It is now obvious that US politicians have seen this work well for their European counterparts (nothing gets fixed, not tough choices have to be made and almost no one gets kicked out of office), and are now adopting this strategy on this side of the pond.

Consider the fiscal cliff issue, which our political leaders discussed endlessly for over a month, only to then pass a “deal” which both raised taxes AND failed to cut the deficit or debt.

Again, nothing solved, but plenty of posturing and blame.

Expect more of this. Today, the top story for the US is gun control even though we will officially breach the debt ceiling in roughly one month’s time. The last time we did this the US lost one of its AAA ratings from a credit agency and the markets imploded wiping out over a trillion dollars in household wealth in a matter of days.

This time around, things will be far worse if nothing is solved.
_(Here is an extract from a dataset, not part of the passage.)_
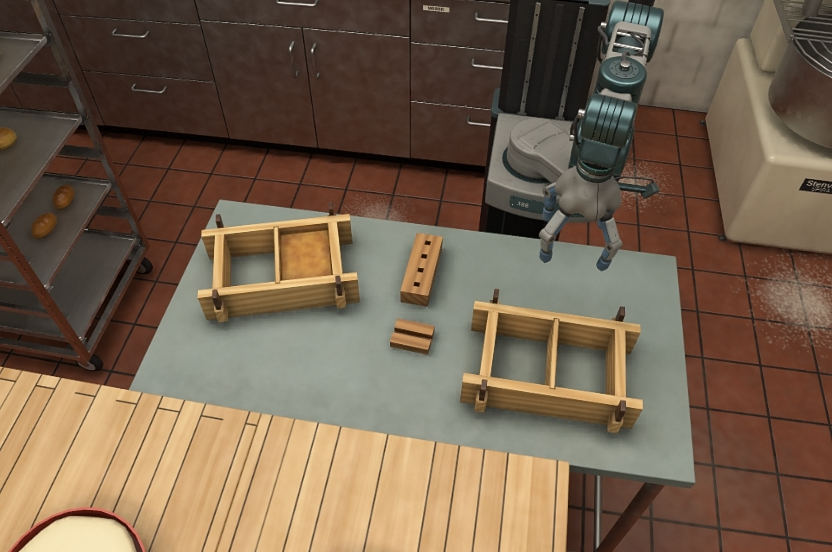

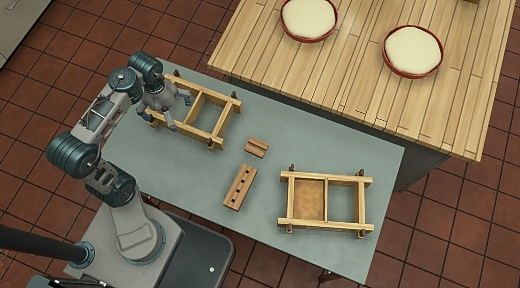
If the US loses another AAA rating, then the financial markets could face systemic risk. The reason for this is that US Treasuries are one of the senior most forms of collateral used by the banks to backstop the $600+ trillion derivatives market.

As any trader who trades on margin can tell you, when the value of your collateral is called into question, those on the other side of the trade come looking for you to put up more capital on your trades. This can result in assets being sold en masse (similar to what happened after Lehman failed) and things can get very ugly very fast.
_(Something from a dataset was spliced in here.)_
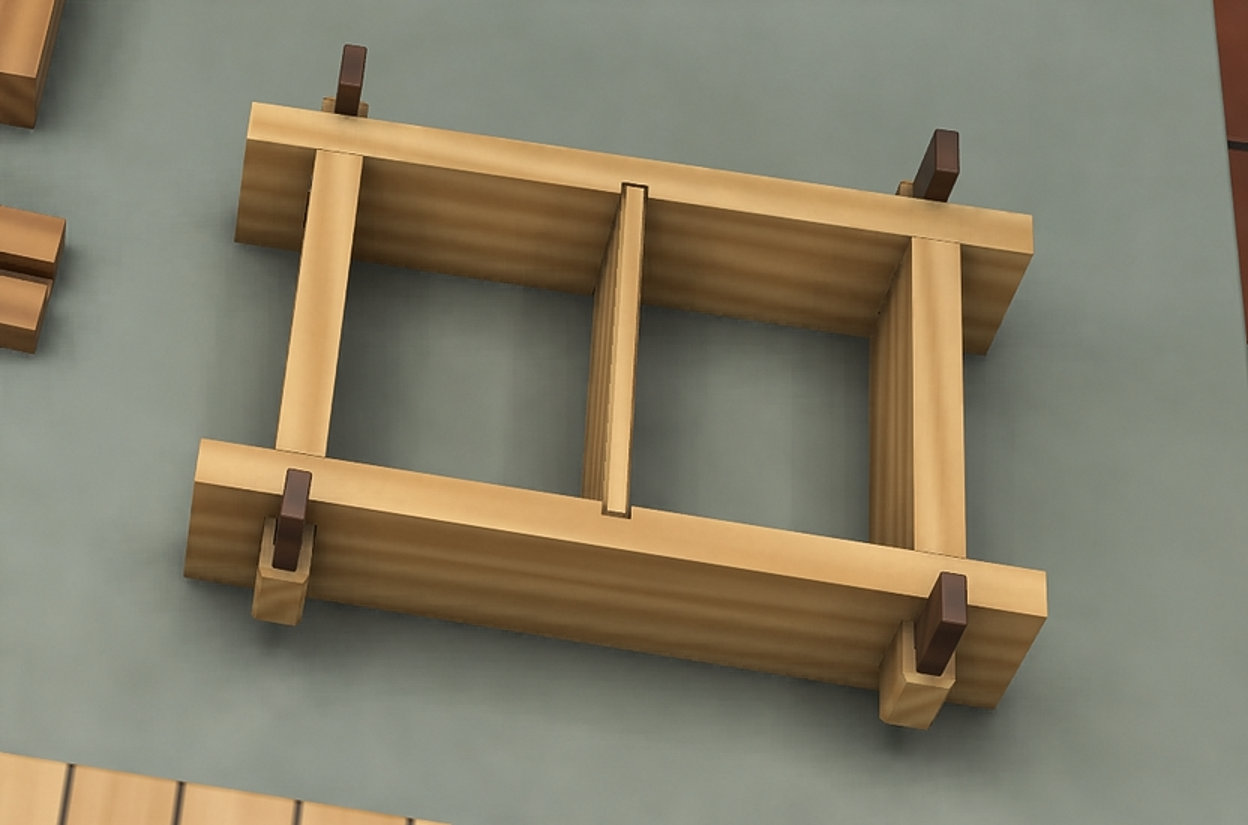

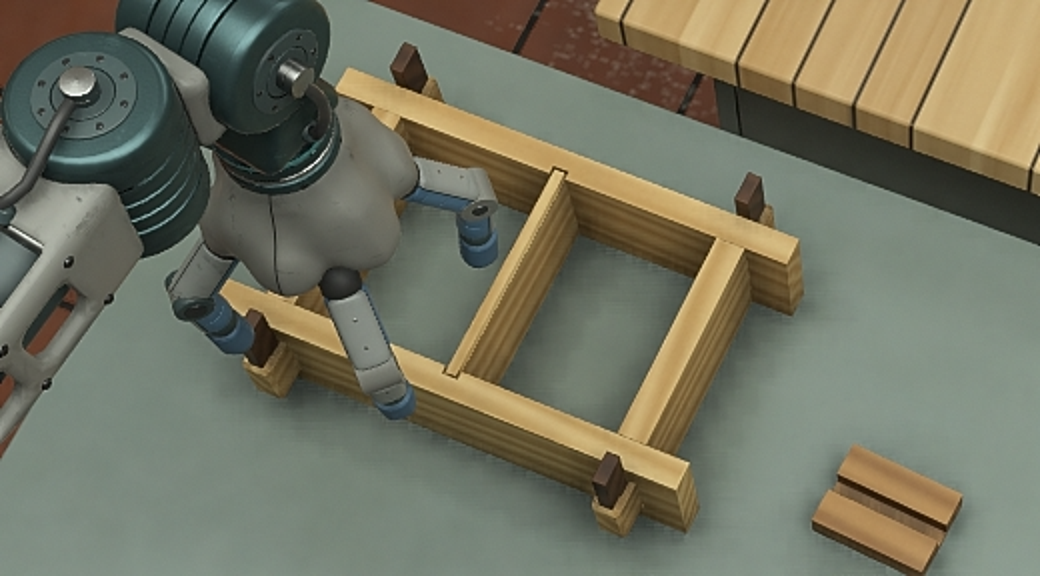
Another consequence of the US losing another AAA rating would be a potential spike in interest rates as a result of us having a lower credit rating. A 100 basis point move higher in interest rates means the US paying another $100+ billion in interest payments on its debt. The US is slated to pay some $300+ billion in interest payments in 2013. This amount could explode higher if interest rates rose.

We already have a Debt to GDP ratio of over 100%. Our deficit to GDP is nearly 10%. These are Greece type levels. And while the US has several advantages Greece does not (it produces the reserve currency of the world and is also the largest economy), the bond markets can be very unforgiving of fiscal profligacy.

But US politicians don’t care. They know that the US economy is a disaster and will be getting worse. The issue for them is not fixing this, but shifting the blame for what’s coming onto the other party.

Bottomline: the US debt situation is not going to be brought under control. We’ll either breach the debt ceiling or pass some hurried bill to raise it. Neither of these will help our credit rating or our fiscal issues.

Buckle up, 2013 is going to be an “interesting” year.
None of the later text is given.